Google once named SourceTool "Site of the Week," but then allegedly tried to squash it when it became too successful in earning ad dollars, TradeComet claimed.

"TradeComet alleges that since its start in 2005, its Web site has experienced significant growth, in part based on the search traffic and advertising revenue that it generated as a result of placing advertisements for its Web site on Google's competing Web site," the ruling states.

TradeComet said it had been reinvesting 80 percent of its revenue by buying more than $500,000 per month in Google keywords.

This is when Google identified SourceTool as a competitive threat and "'drastically' increased the minimum price of the keywords that SourceTool.com had purchased through the AdWords program, thus making those keywords effectively unavailable to TradeComet and depriving its Web site of traffic that the use of those keywords would drive to the SourceTool.com Web site," according to the ruling.

AdWords is owned by Google and allows advertisers to buy terms, or "keywords," that, when entered, trigger a certain advertisement and link. Google's compensation is based on the number of times users click on the ad.

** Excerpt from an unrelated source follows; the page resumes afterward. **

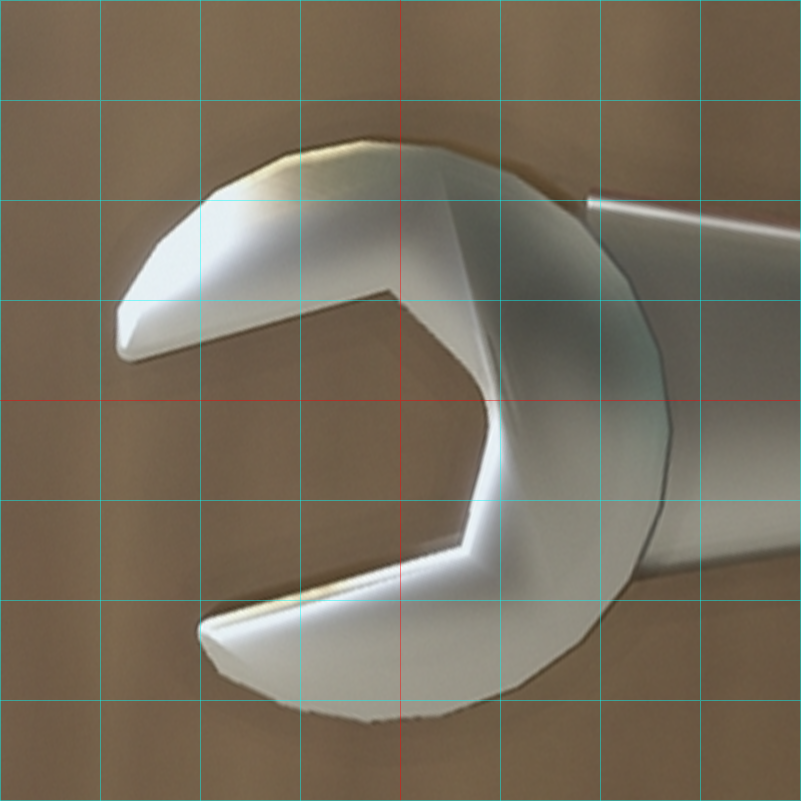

Google claimed it increased the price on TradeComet's "relevant keywords" due to its algorithm that adjusts prices to reflect the quality of the page to which an ad is linked.

The search giant, headquartered in Mountain View, Calif., sought dismissal on the grounds that TradeComet was required to bring claims in a court in Santa Clara County, Calif.

It also pointed to language in the agreement's "forum selection clause" that stated, "Google may modify the [AdWords] program or these terms at any time without liability and your use of the program after notice that terms have changed indicates acceptance of terms."

TradeComet argued that the forum selection clause was "unconscionable" because it forced the company to litigate its claims in Google's "backyard."

But Judge Stein decided to dismiss the suit instead of transferring it because "TradeComet offers neither evidence to support its allegations of selective prosecution nor legal authority indicating that such behavior - if true - would make a forum selection clause unconscionable and thus unenforceable," Judge Stein Wrote.

"Although litigating these claims in California rather than New York likely will be more burdensome for TradeComet, which has its principle place of business in New York, there is no suggestion that it would be so difficult as to deprive TradeComet of a fair opportunity to litigate its claims," Stein concluded.